Mise en place cups have to be set up for each of the sauce components to avoid delays. Often, when a roux is browned or a certain heat level reached, the next ingredients must be added quickly. Waiting too long can ruin a sauce. Ingredients also have to be measured out or weighed to avoid problems with. Mushrooms are peeled, mirepoix cut, butter and flour weighed, bouquet garni tied into a sachet, etc. (Why a sachet? So you can pull it out easily for puréeing later. Cut a large piece of cheesecloth, rinse in cold water and squeeze it out, then roll your parsley stems, thyme, bay leaves and peppercorns within, pull up the dangly ends and tie into a knot. Dump into the sauce.)

Sauces are cooked/reduced till napoint -- meaning it coats the back of a spoon and if you draw your finger through the coated sauce, it doesn't run back together. In other words, it's a bit sticky and thickened. Some get thicker; if it's too thick, add more stock so that the sauce can have the full cooking time to extract flavors.

Colors and flavors of sauces tend to vary from cook to cook. Since these are infusions, reductions, extractions, etc. the small differences tend to make a bigger difference than for, say, a soup or stew. How a cook plates or fuses different sauces will make differences in the dining experience.
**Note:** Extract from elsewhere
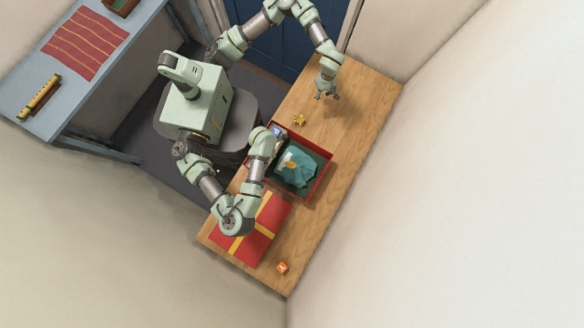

One serving suggestion with a fillet steak: sauce bordelaise made with a reduction of red wine, shallots, herbs, then an addition of sauce Espagñole, then mounted with butter and/or poached veal marrow, served with a Sauce Mornay made with Roquefort, or even mounted with a fatty bleu cheese. The mix of sharp, smooth, salty, milky goes incredibly well with the beefsteak. Yum!

The term "mounting a sauce" means to add a macedoine of cold fat to a warm or hot sauce, and to swirl it in to melt and incorporate into the sauce. The result is a silky, enriched sauce with a smoother flavor. If you taste a bordelaise before and after mounting, it's hard to believe it's the same sauce -- before is sharp, vinegary, strong winey flavor. After, it's smooth, rich, with the same wine flavor. It's a miraculous transformation. As mentioned, you can mount with a soft, fatty cheese, or other fats like bone marrow. (By the way, tamponir is similar, in that a cook dots the sauce with butter and swirls, but try to keep the butter on the surface. It helps to protect the sauce from oxidation on the surface.) And of course, after mounting, don't boil the sauce again, or it will break.

Prior to mounting, sauces can be frozen for future use, since it's already bound and stable. We all scrambled to find enough containers to take the hard-earned sauces home!

By the way, the pastry class had an exam where they had to make a large container sculpture out of chocolate. The glass-sided de-humidified refrigerator held their effort, and we pressed our noses up against it and ooh'd and aah'd. We were happy to leave our noseprints on the temporary museum! The leftover pieces of "white chocolate on dark chocolate tree bark" was there for us to break apart and munch happily. And bread, of course -- great basket-proofed breads, with the decorative swirls on the surface. I wrapped my half-loaf and took it home. Sauce and bread for meals, yum yum!